Dt 30:15-20; Lk 9:22-25

My late father grew up in the era of Fulton J. Sheen and Fr. Smith Instructs Jackson, a 1950s compendium of Catholic answers to questions posed by straw man non-Catholics, agnostics and atheists. A good Catholic was to be ready to respond to attacks on the faith or to turn a wavering soul into a convert. A man across the alley was Dad’s chance at a jewel in his heavenly crown.

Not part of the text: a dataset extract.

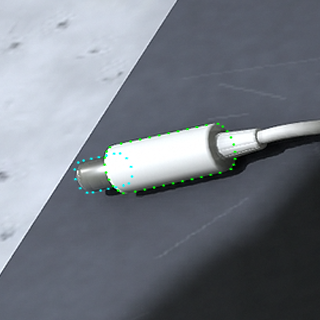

So, Felix was invited over for coffee, a game of chess and the “speech.”

We listened from the other room and could tell at the rising timbre of his voice that my father was about to spring it on him once Felix was rendered helpless by cordiality.  It was apologetics at its best, mixed with my father’s natural gifts as salesman and storyteller, and it always ended with the quote from today’s Gospel: “What does it profit a man to gain the whole world and lose his immortal soul.”

Those words, in the context of that childhood memory, still send a chill down my spine. I imagine life’s pleasures, power and riches (all that candy) piled up before me, reaching out to possess me, only to find myself hurtling into the pit of hell, my immortal soul lost forever.

We begin the season Lent with less theater and perhaps a more nuanced understanding of the “fundamental option” we gradually choose by seeking or ignoring a relationship with God and a conscious focus on what will take up our time, attention and energy. Human maturity and spiritual growth require the same sincerity and effort and, in a real sense, all paths lead to the ultimate reality. Being a serious atheist or amoral person takes a lot of work, but it is a choice. The greater danger for most people is to simply drift in a half-life of reacting rather than choosing, never getting around to setting goals or taking themselves seriously as seekers.

Jesus was also a good storyteller and a bit of a salesman, and he sets us up to decide in our hearts if we will follow him. Talk of the cross can be unsettling, but I think what he meant was, “Shoulder the weight your own life and see how challenging it is.”  Anyone who has ever played chess knows this. If you agree to play, everything is one the line, win or lose. How may people just say, "I don't play chess." 

I can picture my Irish father and our next-door neighbor Felix, both gone now, having coffee after a hot game and congratulating each other on getting into heaven.